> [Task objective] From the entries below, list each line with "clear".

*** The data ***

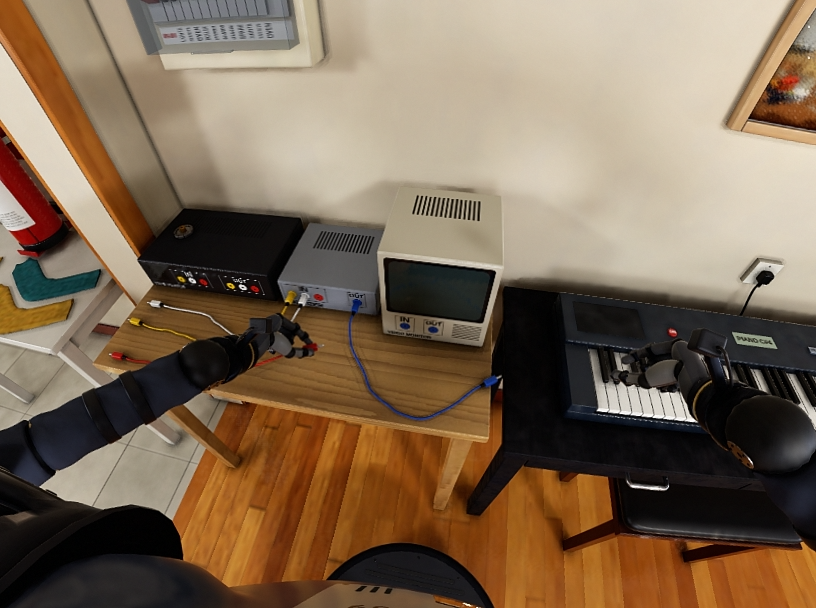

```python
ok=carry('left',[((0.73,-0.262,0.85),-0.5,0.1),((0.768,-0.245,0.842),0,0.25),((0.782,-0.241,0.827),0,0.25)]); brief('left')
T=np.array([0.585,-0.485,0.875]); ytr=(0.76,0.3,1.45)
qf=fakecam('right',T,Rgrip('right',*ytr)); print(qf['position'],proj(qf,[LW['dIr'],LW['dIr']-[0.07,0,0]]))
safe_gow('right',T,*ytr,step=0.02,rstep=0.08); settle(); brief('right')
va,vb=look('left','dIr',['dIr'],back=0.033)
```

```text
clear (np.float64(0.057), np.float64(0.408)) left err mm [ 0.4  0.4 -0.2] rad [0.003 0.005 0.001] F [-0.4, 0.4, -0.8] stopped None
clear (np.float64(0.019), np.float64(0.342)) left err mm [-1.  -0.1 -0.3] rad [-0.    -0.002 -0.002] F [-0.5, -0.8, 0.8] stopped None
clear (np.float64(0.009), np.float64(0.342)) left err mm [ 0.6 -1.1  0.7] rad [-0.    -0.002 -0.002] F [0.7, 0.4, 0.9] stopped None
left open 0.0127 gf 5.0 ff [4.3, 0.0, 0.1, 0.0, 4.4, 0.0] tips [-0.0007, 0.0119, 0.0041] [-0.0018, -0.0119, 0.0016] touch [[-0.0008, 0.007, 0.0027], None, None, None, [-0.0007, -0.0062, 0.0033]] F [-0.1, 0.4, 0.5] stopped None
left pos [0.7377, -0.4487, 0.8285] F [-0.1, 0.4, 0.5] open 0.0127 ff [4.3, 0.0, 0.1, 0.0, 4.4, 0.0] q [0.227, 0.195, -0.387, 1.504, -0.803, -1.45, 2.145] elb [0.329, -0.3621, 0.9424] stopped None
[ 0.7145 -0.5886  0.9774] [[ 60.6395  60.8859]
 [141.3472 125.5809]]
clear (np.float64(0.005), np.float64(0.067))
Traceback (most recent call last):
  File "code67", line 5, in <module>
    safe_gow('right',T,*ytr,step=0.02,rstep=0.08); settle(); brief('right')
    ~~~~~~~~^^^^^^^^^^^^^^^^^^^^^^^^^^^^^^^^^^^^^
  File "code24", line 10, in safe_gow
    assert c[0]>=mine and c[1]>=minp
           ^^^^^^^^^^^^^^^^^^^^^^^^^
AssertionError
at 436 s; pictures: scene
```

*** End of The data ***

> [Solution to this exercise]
clear (np.float64(0.057), np.float64(0.408)) left err mm [ 0.4  0.4 -0.2] rad [0.003 0.005 0.001] F [-0.4, 0.4, -0.8] stopped None
clear (np.float64(0.019), np.float64(0.342)) left err mm [-1.  -0.1 -0.3] rad [-0.    -0.002 -0.002] F [-0.5, -0.8, 0.8] stopped None
clear (np.float64(0.009), np.float64(0.342)) left err mm [ 0.6 -1.1  0.7] rad [-0.    -0.002 -0.002] F [0.7, 0.4, 0.9] stopped None
clear (np.float64(0.005), np.float64(0.067))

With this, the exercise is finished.